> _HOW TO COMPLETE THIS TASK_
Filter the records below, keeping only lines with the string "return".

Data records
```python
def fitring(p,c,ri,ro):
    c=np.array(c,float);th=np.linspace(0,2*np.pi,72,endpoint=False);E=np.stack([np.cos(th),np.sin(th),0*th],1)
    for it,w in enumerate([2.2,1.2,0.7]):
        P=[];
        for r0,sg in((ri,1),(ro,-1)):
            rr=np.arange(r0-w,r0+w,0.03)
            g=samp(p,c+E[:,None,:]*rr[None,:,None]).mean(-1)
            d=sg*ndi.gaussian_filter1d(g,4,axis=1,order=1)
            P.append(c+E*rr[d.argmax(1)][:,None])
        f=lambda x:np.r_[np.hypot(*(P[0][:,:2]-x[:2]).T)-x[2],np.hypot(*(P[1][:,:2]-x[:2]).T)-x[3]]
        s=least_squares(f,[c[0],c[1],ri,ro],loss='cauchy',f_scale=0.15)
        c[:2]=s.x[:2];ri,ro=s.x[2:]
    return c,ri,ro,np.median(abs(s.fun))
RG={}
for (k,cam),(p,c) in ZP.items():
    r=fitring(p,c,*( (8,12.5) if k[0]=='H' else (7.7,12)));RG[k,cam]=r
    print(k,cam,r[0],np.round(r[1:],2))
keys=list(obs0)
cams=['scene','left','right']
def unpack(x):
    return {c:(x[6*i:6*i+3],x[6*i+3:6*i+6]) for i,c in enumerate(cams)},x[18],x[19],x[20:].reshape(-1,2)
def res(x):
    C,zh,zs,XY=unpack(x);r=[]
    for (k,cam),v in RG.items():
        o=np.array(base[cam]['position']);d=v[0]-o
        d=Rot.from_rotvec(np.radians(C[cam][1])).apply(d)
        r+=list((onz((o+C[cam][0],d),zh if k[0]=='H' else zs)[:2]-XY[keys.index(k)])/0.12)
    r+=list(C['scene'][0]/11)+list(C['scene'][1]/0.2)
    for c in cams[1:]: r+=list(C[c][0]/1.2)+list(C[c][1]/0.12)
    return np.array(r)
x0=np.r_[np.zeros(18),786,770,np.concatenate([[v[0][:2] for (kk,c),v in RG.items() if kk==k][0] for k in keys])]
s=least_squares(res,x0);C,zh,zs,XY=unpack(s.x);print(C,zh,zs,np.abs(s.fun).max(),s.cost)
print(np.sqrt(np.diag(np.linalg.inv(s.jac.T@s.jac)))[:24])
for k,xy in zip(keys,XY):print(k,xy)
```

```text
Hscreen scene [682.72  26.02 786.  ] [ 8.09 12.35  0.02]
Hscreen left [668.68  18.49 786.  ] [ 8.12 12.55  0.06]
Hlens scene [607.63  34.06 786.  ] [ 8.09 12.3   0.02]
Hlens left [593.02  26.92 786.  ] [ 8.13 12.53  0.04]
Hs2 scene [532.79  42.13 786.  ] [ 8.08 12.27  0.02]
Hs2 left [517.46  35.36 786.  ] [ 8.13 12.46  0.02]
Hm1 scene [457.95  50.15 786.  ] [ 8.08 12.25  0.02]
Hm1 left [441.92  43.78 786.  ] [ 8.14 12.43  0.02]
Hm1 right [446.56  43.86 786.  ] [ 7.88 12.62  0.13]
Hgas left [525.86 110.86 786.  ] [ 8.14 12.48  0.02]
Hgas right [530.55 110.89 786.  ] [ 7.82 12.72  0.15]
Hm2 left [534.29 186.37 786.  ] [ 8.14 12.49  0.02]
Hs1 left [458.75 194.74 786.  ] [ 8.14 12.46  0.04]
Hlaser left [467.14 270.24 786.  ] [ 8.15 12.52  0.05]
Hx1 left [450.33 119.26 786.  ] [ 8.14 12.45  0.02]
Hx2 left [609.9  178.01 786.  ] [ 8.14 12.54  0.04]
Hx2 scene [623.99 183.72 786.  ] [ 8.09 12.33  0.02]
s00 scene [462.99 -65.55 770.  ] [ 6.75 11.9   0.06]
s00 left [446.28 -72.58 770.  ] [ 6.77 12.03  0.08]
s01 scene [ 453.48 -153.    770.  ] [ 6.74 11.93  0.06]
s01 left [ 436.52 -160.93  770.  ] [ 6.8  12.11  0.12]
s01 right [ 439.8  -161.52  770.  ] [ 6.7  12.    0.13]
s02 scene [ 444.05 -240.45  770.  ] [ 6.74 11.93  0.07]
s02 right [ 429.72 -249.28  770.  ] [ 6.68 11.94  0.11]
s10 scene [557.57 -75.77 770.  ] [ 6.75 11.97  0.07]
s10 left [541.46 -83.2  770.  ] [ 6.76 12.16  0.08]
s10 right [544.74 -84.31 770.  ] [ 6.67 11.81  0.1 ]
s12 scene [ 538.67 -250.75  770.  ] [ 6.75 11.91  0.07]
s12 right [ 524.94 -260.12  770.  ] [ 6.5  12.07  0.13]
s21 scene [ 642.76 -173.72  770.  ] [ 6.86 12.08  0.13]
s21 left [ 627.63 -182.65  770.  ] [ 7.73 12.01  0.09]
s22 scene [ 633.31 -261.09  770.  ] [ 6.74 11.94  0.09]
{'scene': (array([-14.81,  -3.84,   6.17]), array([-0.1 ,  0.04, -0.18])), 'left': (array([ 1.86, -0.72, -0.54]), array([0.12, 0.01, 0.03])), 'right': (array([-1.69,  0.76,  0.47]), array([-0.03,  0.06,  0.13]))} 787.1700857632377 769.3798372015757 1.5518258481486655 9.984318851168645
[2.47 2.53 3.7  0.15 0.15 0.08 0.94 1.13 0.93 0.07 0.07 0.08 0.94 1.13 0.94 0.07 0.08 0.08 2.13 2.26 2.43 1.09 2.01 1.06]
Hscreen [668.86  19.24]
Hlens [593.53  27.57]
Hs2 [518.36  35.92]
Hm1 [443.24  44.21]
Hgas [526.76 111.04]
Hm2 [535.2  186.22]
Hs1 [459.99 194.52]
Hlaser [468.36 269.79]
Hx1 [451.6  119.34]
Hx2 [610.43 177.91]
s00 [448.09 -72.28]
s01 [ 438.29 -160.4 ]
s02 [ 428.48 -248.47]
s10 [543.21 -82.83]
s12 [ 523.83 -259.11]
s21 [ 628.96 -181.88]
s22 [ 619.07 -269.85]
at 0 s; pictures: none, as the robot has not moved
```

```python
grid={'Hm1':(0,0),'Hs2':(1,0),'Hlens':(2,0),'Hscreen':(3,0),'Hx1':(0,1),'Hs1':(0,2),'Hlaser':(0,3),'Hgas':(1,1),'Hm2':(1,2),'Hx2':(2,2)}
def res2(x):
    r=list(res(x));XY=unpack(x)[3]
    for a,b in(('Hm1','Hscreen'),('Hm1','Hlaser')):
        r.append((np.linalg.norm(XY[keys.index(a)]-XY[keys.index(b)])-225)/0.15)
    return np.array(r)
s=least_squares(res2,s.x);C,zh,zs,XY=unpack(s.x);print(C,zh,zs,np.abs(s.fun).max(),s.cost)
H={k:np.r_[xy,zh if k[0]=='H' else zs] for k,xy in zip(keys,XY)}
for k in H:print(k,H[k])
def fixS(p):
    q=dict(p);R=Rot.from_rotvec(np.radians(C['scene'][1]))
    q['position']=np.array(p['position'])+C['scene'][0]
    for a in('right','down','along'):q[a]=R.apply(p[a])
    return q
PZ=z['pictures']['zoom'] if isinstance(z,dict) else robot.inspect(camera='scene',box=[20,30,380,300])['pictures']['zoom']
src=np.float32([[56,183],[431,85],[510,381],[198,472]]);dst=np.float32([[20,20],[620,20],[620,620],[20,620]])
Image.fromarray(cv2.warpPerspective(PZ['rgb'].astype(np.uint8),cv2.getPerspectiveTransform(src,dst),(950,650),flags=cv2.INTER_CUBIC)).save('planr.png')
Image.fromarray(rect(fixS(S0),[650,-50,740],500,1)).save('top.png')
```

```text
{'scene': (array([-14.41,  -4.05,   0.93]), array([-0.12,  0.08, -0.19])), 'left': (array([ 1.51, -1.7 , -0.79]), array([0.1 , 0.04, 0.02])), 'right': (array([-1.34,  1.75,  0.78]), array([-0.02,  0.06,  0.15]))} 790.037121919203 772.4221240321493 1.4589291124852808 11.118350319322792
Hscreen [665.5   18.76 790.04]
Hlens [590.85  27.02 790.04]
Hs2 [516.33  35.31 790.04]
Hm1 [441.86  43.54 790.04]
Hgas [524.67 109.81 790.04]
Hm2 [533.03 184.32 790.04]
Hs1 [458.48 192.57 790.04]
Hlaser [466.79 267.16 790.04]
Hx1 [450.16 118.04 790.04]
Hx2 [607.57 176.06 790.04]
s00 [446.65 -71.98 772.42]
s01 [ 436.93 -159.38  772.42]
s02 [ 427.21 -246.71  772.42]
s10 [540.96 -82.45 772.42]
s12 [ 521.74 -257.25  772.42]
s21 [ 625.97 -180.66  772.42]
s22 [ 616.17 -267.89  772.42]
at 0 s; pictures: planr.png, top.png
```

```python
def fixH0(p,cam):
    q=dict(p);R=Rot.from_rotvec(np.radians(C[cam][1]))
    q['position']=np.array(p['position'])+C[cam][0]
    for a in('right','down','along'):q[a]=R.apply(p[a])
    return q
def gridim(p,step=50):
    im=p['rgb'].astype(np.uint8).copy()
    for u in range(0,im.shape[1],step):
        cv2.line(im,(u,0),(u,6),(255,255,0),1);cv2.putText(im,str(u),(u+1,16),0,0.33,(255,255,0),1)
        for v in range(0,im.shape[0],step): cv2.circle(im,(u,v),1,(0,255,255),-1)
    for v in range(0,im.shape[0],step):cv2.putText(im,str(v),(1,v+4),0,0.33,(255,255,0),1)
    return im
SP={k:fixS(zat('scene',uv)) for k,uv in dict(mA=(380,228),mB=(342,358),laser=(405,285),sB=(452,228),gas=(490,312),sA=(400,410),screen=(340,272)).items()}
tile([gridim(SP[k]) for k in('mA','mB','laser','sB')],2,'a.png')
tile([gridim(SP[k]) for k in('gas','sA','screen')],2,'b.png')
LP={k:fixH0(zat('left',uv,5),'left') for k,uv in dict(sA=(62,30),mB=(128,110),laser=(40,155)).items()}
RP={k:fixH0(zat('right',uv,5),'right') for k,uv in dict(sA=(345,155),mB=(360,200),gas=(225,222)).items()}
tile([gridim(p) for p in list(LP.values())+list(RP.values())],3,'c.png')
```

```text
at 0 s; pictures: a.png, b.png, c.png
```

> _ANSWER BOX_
    return c,ri,ro,np.median(abs(s.fun))
    return {c:(x[6*i:6*i+3],x[6*i+3:6*i+6]) for i,c in enumerate(cams)},x[18],x[19],x[20:].reshape(-1,2)
    return np.array(r)
    return np.array(r)
    return q
    return q
    return im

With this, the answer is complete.